— Ко мне тут чужаки пожаловали, — скупо сообщил Многоликий, устраиваясь рядом с приятелем. — Дверцу мою изучали… А ты чего все сидишь да сидишь? Неужто не надоело?
— Надоело, — горестно подтвердил Лентяй. — Но что толку? Мало того, что я ленив, — я еще беда как умен! У меня хватает ума понять, что ничего полезного я сделать не способен. А ежели так, зачем вообще суетиться? Лучше ты мне скажи, не надоела тебе эта чехарда образов?
Многоликий стал сжиматься, скукоживаться — и скоро его было не отличить от кучи залежалого тряпья.
— У меня с рождения так, — смущенно пояснила куча тряпья. — То ли родовое проклятье, то ли неизлечимая болезнь. Я бы и рад стать нормальным, но пока что от моей болезни лекарства не изобрели.
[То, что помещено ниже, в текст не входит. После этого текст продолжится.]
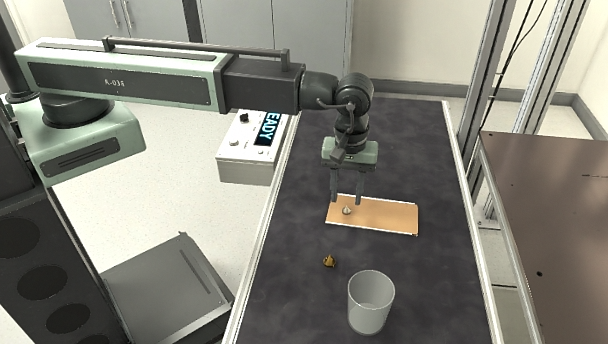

— Вывод напрашивается сам собой, — заключил Лентяй. — Кто хочет исправиться — не может, а кто может — не желает…
Когда небо усеялось веснушками ярких звезд, он уже вовсю храпел в тон шуму далекого прибоя. Многоликий встрепенулся от застигшей его дремоты, что-то пробурчал и покатился к себе в избу, где его поджидал незваный гость. А незваный гость, как известно, хуже татарина. И гнать его надо взашей.
Этой ночью капитану крупно не поздоровилось, потому как Многоликий (а с ним заодно и его таинственная хижина) разошлись не на шутку.
«Хрясь! Бамц! Хрумс! — доносилось из хижины. А потом еще: — Треск! Дзынь! Ыррр!»
«Ой! Ай-яй!» — кричал капитан, улепетывая от увесистой скалки Многоликого. Тот скакал по комнатам, сшибал стулья, бил посуду и отчаянно ругался. А когда ругательства иссякли, вспыхнул, точно ритуальный костер.
Капитан сам не заметил, как оказался на коньке крыши. За ним, пылая так, что виднелись одни лишь черные провалы глаз, с ножом в зубах полз Многоликий. Лезвие ножа накалилось до предела, и сейчас им можно было бы с легкостью резать ледяные кубики. Дело явно принимало скверный оборот.
— Проссяйся с зизнью, — прошипел огненный человек. — Вы у меня вот узе где! В пецёнках!
Кэйтайрон стал медленно пятиться. Вернее, отползать. Он даже оглянуться боялся. Оглядывался так один, оглядывался — его и прикончили.
Наконец Многоликому надоело цедить слова. Он вынул изо рта свой «кромсатель», размахнулся — и вдруг огонь пропал, как будто его всосали огромным пылесосом. На крыше осталось растерянно моргать лишь круглое, обугленное нечто. Но капитану от этого ничуть не полегчало. Нож-то у обугленного никуда не делся. Вот-вот всадит в глотку.
Однако до убийства не дошло. Многоликого весьма кстати стало раздувать. Он раздувался и раздувался, злобно пыхтел, размахивал коротенькими ручками. Нож упал и обиженно залязгал по кровельному скату. А в следующую минуту прогремел взрыв.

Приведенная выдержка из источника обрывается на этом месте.